The specific variation range of dimensions was ±3% with a diameter of 2.5 μm and 200 connections. By the way, in the conventional method, it is about ±11%.

In addition, it is clear that GeO is an extremely stable insulating film, with no damage caused by reactions (mutual diffusion) with Pb alloys or stress, etc., and with sufficient dielectric strength. It became.

Furthermore, it was also revealed that GeO is extremely chemically stable, without dissolving or leaking in solvents or aqueous solutions.

As described above, in the present invention, the insulating film is replaced with GeO from SiO, but the conventional process can be used as is for vapor deposition of GeO, and there is no particular problem.

Finally, the present invention can be applied to an all-Pb alloy process and also to a Nb alloy process.
When applied to a system process, we were able to obtain excellent results with excellent bonding properties.

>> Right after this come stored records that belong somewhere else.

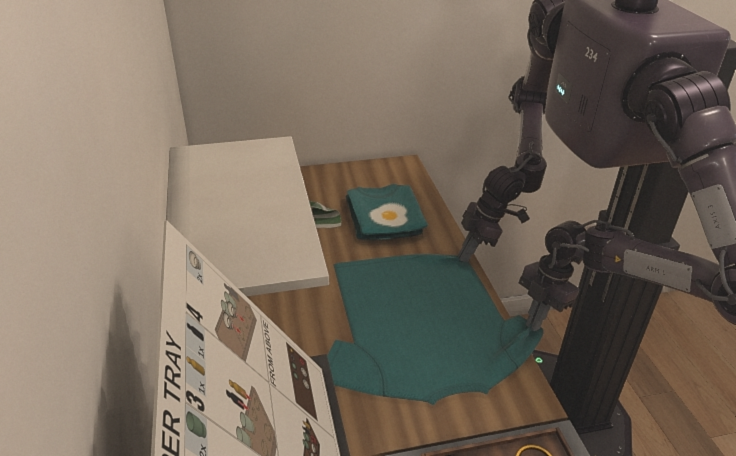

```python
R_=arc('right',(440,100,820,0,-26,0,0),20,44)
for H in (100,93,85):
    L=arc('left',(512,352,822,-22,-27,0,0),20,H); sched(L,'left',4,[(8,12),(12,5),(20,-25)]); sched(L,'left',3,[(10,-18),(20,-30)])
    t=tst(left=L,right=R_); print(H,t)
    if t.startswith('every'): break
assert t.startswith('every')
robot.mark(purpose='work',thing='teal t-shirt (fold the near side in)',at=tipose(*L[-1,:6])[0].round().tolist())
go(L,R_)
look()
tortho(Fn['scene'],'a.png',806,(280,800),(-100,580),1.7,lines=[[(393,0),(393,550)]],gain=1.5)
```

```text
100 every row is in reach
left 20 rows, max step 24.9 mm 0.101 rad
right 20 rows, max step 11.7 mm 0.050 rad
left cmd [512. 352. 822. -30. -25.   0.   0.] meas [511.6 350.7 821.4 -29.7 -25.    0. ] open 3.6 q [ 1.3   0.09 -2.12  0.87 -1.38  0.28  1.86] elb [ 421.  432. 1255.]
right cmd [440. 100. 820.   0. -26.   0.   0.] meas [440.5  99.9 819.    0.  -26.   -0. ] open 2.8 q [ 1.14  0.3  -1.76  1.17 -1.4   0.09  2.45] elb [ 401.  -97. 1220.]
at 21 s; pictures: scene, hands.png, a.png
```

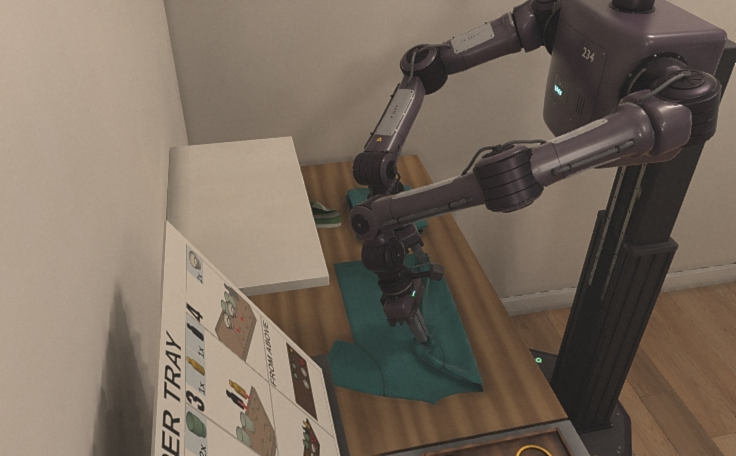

[Brief explanation of drawings]

Figures 1a and b are explanatory diagrams of the manufacturing process of a through-hole for joining in a conventional Josephson junction element, Figures 2a and b are explanatory diagrams of the manufacturing process of a through-hole for junction according to the present invention, and Figures 3a to i are FIG. 2 is a process diagram showing an example of the present invention. 11, 21, 31...Substrate, 12, 22,...
Lift-off mask, 13... SiO film, 23...
GeO film, 32... Interlayer insulating film (SiO film), 33,
35, 37...lift-off mask, 34,...base electrode (NbN film), 36...interlayer insulating film for bonding (GeO film), 38...tunnel barrier layer, 39...
... Counter electrode (Pb-Au-In film), 40... Protective film (SiO film).

Claims (1)

[Claims] 1 (a) a step of forming a base electrode made of a superconducting thin film; (b) a step of forming a resist mask of a predetermined shape on the base electrode; (c) a step of forming a resist mask of a predetermined shape on the resist mask and the base electrode. To,
a step of forming a GeO film by vapor deposition; (d) a step of removing the GeO film on the resist mask together with the resist mask to form a through hole; (e) a step of forming a through hole in the exposed portion of the base electrode from the through hole. forming a tunnel barrier layer; and (f) covering at least the tunnel barrier layer;
1. A method for manufacturing a Josephson junction element, comprising the steps of: forming a counter electrode made of a superconducting thin film. 2 The step of forming the GeO film by vapor deposition is as follows:
2. The method of manufacturing a Josephson junction device according to claim 1, wherein the vapor deposition step is performed by a resistance heating method.